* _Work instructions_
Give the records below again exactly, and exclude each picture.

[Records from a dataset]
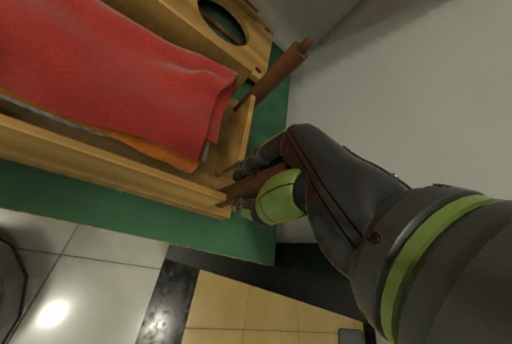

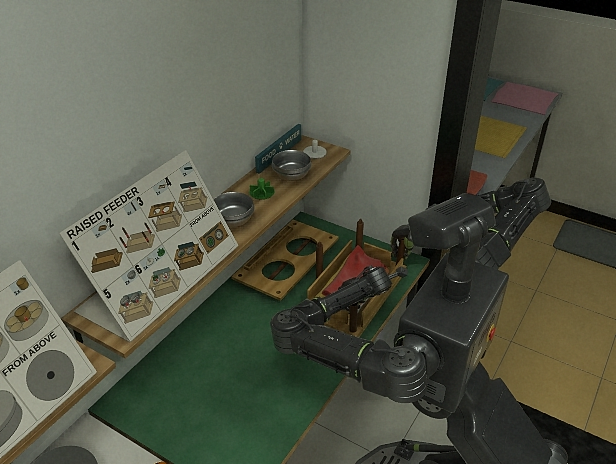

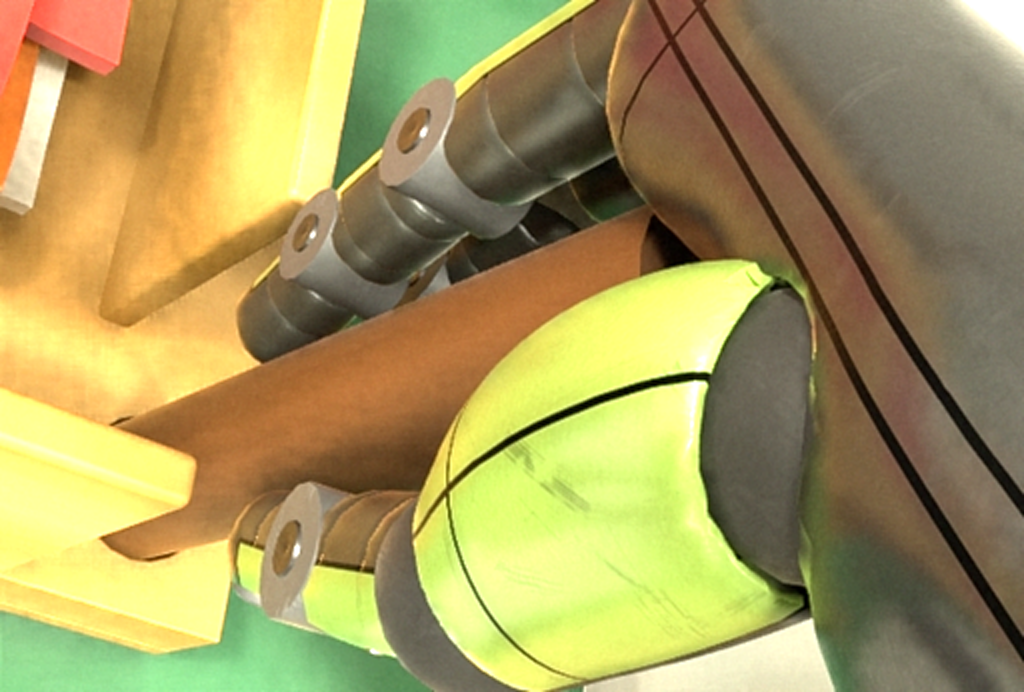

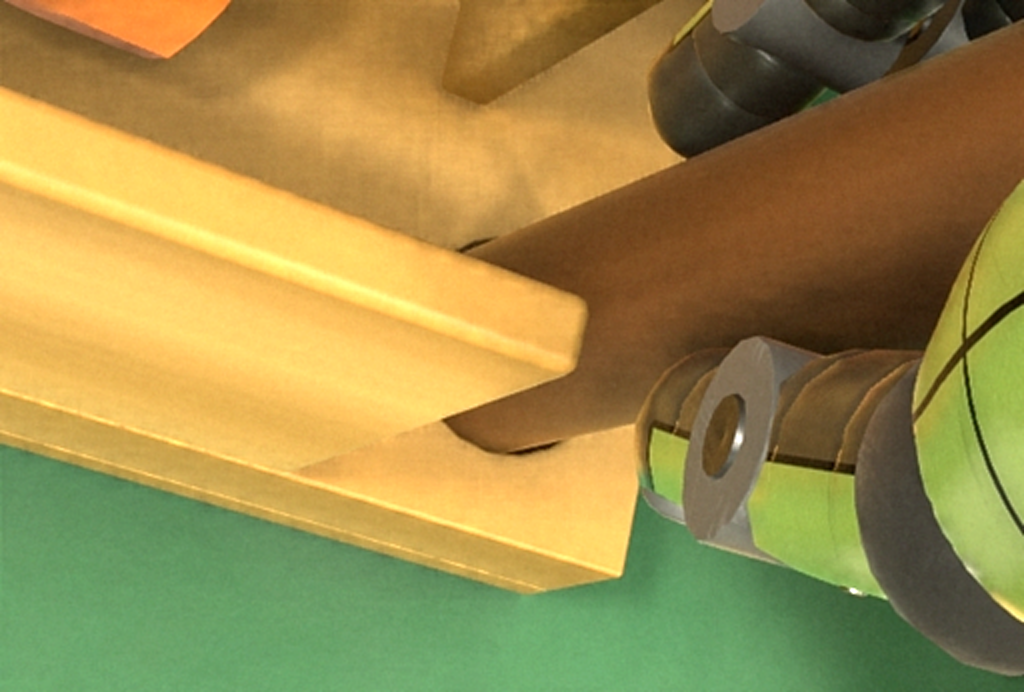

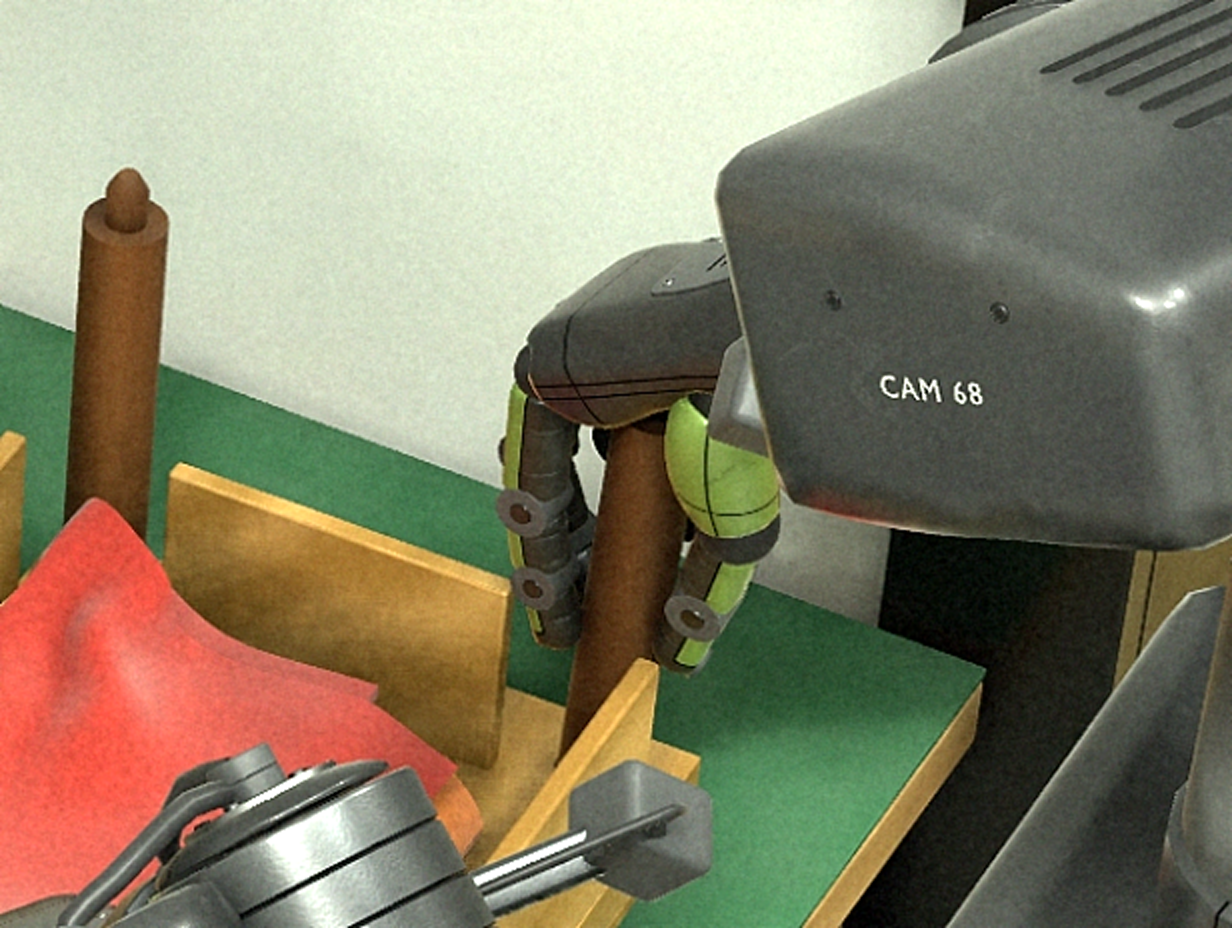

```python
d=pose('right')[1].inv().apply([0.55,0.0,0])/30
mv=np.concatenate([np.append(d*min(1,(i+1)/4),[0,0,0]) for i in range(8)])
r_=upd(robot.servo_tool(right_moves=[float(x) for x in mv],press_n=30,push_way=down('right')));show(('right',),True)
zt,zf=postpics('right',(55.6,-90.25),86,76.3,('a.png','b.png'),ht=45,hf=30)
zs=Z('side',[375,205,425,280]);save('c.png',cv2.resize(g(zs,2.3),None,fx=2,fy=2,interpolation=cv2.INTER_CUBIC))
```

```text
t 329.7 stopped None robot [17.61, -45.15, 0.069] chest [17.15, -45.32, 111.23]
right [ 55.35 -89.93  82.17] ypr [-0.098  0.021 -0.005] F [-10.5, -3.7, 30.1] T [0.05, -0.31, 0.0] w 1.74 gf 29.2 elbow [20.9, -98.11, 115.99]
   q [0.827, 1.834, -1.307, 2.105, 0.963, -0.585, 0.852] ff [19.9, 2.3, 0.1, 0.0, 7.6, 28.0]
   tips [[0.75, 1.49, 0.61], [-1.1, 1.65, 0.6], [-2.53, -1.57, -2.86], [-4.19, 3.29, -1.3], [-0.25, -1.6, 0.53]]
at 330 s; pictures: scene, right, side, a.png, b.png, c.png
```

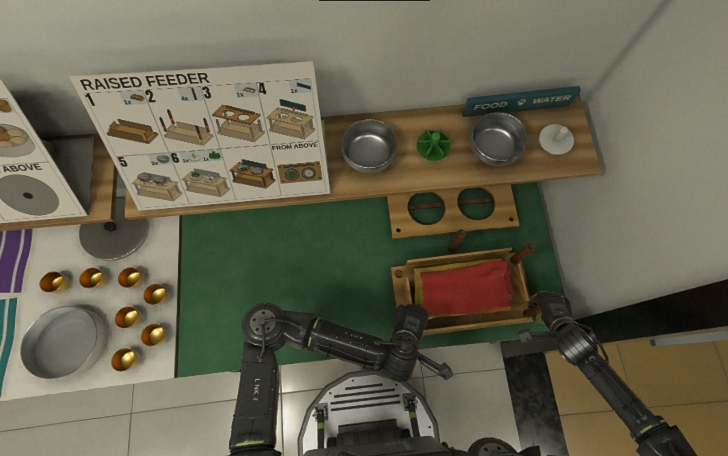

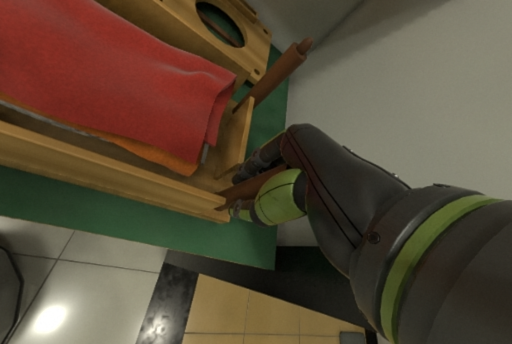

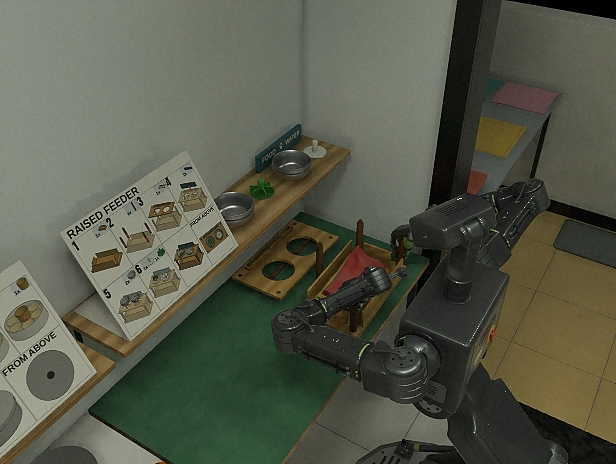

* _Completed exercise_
```python
d=pose('right')[1].inv().apply([0.55,0.0,0])/30
mv=np.concatenate([np.append(d*min(1,(i+1)/4),[0,0,0]) for i in range(8)])
r_=upd(robot.servo_tool(right_moves=[float(x) for x in mv],press_n=30,push_way=down('right')));show(('right',),True)
zt,zf=postpics('right',(55.6,-90.25),86,76.3,('a.png','b.png'),ht=45,hf=30)
zs=Z('side',[375,205,425,280]);save('c.png',cv2.resize(g(zs,2.3),None,fx=2,fy=2,interpolation=cv2.INTER_CUBIC))
```

```text
t 329.7 stopped None robot [17.61, -45.15, 0.069] chest [17.15, -45.32, 111.23]
right [ 55.35 -89.93  82.17] ypr [-0.098  0.021 -0.005] F [-10.5, -3.7, 30.1] T [0.05, -0.31, 0.0] w 1.74 gf 29.2 elbow [20.9, -98.11, 115.99]
   q [0.827, 1.834, -1.307, 2.105, 0.963, -0.585, 0.852] ff [19.9, 2.3, 0.1, 0.0, 7.6, 28.0]
   tips [[0.75, 1.49, 0.61], [-1.1, 1.65, 0.6], [-2.53, -1.57, -2.86], [-4.19, 3.29, -1.3], [-0.25, -1.6, 0.53]]
at 330 s; pictures: scene, right, side, a.png, b.png, c.png
```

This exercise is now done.